Some lenders are reducing or freezing certain product types altogether; Fisgard said last month it is suspending its construction financing program in Ontario, BC, Manitoba, and Alberta. Magenta Capital Corporation, another private mortgage lender, also made headlines when it announced it was freezing all loan applications until after September 1. 

This comes at a time when demand for alternative lending is through the roof; as the stress test becomes an ever-tougher hurdle for those applying for conventional lending products, borrowers have turned to the alt space. Noble says that demand for non-bank financing has “significantly increased” within the last six months. 

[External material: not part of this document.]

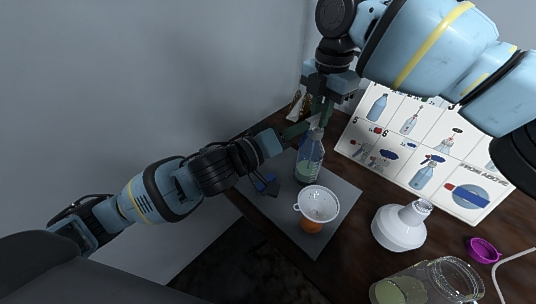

“Business was brisk before February when most markets seemed to hit the top but there is definitely a feeling of urgency from mortgage professionals and their clients to have their financing approved and funded as soon as possible,” Noble tells STOREYS. 

The reality for the alternative lending space -- and all borrowers -- is the need to acclimate to a normalized cost of borrowing, now that the record-low interest rates party has ended.

Dean Koeller, Chairman of the Board at the Canadian Alternative Mortgage Association, says there will be a period of adjustment as the business becomes intrinsically riskier. 

“Over the last five years, the alternative lending industry has experienced some of the lowest losses in its history,” he says. “With rising interest rates and real estate markets with less demand we can expect to see a normalization in losses which will over time place upward pressure on interest rates that alternative lenders will offer.”

He adds that today’s environment poses new challenges to investors relying on the alternative lending space, and that those with the foresight to keep their offerings fluid are most likely to see success, even as costs to lend soar.

“Investors who are looking for places to invest their capital will have some difficult decisions to make. Marketable securities have been very volatile over this fiscal year and bond rates are not offering the stability and real returns based on inflation,” he says. “Investors will have to make decisions as to risk vs. return.”

“The alternative lending industry has performed very well over the last decade and while past returns are no guarantee of future returns there are some lenders who will perform very well over the next several years through their flexible lending options they are able to provide.”